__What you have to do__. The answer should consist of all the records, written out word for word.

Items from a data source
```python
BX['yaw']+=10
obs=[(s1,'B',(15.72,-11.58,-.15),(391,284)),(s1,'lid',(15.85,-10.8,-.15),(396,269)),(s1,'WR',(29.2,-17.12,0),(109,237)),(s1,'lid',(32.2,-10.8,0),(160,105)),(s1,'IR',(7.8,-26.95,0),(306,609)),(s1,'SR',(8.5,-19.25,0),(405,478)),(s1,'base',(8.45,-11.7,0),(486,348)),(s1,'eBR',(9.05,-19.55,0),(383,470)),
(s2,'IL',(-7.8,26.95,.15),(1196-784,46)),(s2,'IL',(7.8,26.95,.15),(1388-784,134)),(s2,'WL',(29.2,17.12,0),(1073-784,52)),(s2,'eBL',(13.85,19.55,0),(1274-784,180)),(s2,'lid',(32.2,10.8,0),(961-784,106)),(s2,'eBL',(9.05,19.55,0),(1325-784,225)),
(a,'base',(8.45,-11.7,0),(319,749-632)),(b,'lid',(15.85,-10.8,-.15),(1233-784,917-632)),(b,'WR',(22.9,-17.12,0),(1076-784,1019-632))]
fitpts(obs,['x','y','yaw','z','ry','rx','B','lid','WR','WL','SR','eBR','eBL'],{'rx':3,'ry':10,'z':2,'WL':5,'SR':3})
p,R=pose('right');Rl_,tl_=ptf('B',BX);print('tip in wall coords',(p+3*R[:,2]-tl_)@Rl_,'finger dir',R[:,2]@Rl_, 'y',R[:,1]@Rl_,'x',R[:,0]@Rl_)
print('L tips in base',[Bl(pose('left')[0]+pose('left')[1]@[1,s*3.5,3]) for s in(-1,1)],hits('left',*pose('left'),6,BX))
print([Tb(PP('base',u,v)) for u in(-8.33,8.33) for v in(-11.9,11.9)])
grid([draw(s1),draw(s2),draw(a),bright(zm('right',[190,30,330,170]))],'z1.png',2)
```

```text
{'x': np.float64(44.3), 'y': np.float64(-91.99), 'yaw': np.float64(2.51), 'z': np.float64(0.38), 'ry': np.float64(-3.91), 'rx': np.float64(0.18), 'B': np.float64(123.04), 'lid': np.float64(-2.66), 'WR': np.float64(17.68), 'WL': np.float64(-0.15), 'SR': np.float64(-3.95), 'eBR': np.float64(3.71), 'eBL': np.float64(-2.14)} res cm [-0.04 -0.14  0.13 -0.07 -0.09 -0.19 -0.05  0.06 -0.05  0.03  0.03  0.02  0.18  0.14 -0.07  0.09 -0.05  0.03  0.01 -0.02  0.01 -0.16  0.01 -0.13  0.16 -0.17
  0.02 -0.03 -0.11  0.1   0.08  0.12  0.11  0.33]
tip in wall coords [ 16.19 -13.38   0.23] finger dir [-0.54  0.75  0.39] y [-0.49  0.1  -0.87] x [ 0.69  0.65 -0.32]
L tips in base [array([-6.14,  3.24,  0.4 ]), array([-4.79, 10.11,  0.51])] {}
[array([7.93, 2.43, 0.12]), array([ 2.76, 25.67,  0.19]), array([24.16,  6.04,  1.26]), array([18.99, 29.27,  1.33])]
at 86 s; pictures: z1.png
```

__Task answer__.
```python
BX['yaw']+=10
obs=[(s1,'B',(15.72,-11.58,-.15),(391,284)),(s1,'lid',(15.85,-10.8,-.15),(396,269)),(s1,'WR',(29.2,-17.12,0),(109,237)),(s1,'lid',(32.2,-10.8,0),(160,105)),(s1,'IR',(7.8,-26.95,0),(306,609)),(s1,'SR',(8.5,-19.25,0),(405,478)),(s1,'base',(8.45,-11.7,0),(486,348)),(s1,'eBR',(9.05,-19.55,0),(383,470)),
(s2,'IL',(-7.8,26.95,.15),(1196-784,46)),(s2,'IL',(7.8,26.95,.15),(1388-784,134)),(s2,'WL',(29.2,17.12,0),(1073-784,52)),(s2,'eBL',(13.85,19.55,0),(1274-784,180)),(s2,'lid',(32.2,10.8,0),(961-784,106)),(s2,'eBL',(9.05,19.55,0),(1325-784,225)),
(a,'base',(8.45,-11.7,0),(319,749-632)),(b,'lid',(15.85,-10.8,-.15),(1233-784,917-632)),(b,'WR',(22.9,-17.12,0),(1076-784,1019-632))]
fitpts(obs,['x','y','yaw','z','ry','rx','B','lid','WR','WL','SR','eBR','eBL'],{'rx':3,'ry':10,'z':2,'WL':5,'SR':3})
p,R=pose('right');Rl_,tl_=ptf('B',BX);print('tip in wall coords',(p+3*R[:,2]-tl_)@Rl_,'finger dir',R[:,2]@Rl_, 'y',R[:,1]@Rl_,'x',R[:,0]@Rl_)
print('L tips in base',[Bl(pose('left')[0]+pose('left')[1]@[1,s*3.5,3]) for s in(-1,1)],hits('left',*pose('left'),6,BX))
print([Tb(PP('base',u,v)) for u in(-8.33,8.33) for v in(-11.9,11.9)])
grid([draw(s1),draw(s2),draw(a),bright(zm('right',[190,30,330,170]))],'z1.png',2)
```

```text
{'x': np.float64(44.3), 'y': np.float64(-91.99), 'yaw': np.float64(2.51), 'z': np.float64(0.38), 'ry': np.float64(-3.91), 'rx': np.float64(0.18), 'B': np.float64(123.04), 'lid': np.float64(-2.66), 'WR': np.float64(17.68), 'WL': np.float64(-0.15), 'SR': np.float64(-3.95), 'eBR': np.float64(3.71), 'eBL': np.float64(-2.14)} res cm [-0.04 -0.14  0.13 -0.07 -0.09 -0.19 -0.05  0.06 -0.05  0.03  0.03  0.02  0.18  0.14 -0.07  0.09 -0.05  0.03  0.01 -0.02  0.01 -0.16  0.01 -0.13  0.16 -0.17
  0.02 -0.03 -0.11  0.1   0.08  0.12  0.11  0.33]
tip in wall coords [ 16.19 -13.38   0.23] finger dir [-0.54  0.75  0.39] y [-0.49  0.1  -0.87] x [ 0.69  0.65 -0.32]
L tips in base [array([-6.14,  3.24,  0.4 ]), array([-4.79, 10.11,  0.51])] {}
[array([7.93, 2.43, 0.12]), array([ 2.76, 25.67,  0.19]), array([24.16,  6.04,  1.26]), array([18.99, 29.27,  1.33])]
at 86 s; pictures: z1.png
```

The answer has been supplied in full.